Since the school suicides at Tafea College and Hog Harbour Secondary School, teachers and principals have been encouraged to pay closer attention towards their students’ emotions. Central School has taken the first step and introduced a guidance counsellor into their school. From next year, they will also be teaching Family Life Education as a subject in their curriculum.
Marisia Vusonilawe, a Fijian English teacher and a trained guidance counsellor, teaches English at Central School from Monday to Thursday and counsels’ students on Fridays. Mrs Vusonilawe says suicide is a cry for help.

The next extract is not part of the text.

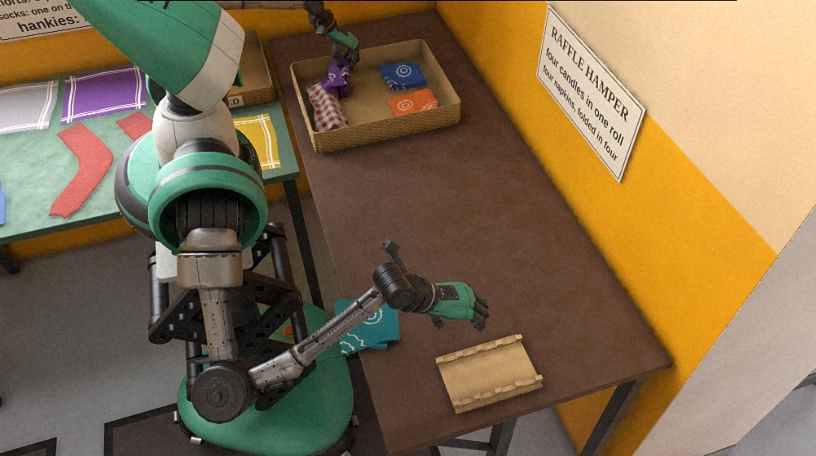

The veteran teacher speaks of her past experience over the years in Fiji and says the youngest suicide victim she came across was a nine-year-old boy at Marist School. She says suicide mostly takes place in day schools and she also explains that those who are more at risk to commit suicide tend to hide behind certain behaviours and always seem to look well on the outside.
She gives an example of a girl in Fiji who was such a good science student and always topping the class and being the best youth in her church in bible knowledge, however she hid certain feelings of depression behind all the smiles and success and surprised everyone when she committed suicide.
Mrs. Vusonilawe echoed Mr Tasong’s words and encourages more family based activities as she believes to really understand how our children feel, we really need to come down to their level to understand them well. That way, preventative measures can be taken before it’s too late as most young people will attempt to commit suicide at least twice before being successful the third time.
She says graffiti of any form shows that someone is in danger of committing suicide.
The World Mental Health Day was first celebrated in 1992 without a theme. From 1994 onwards, the theme for World Mental Health Day was introduced. The first theme was “Improving the Quality of Mental Health Services throughout the world.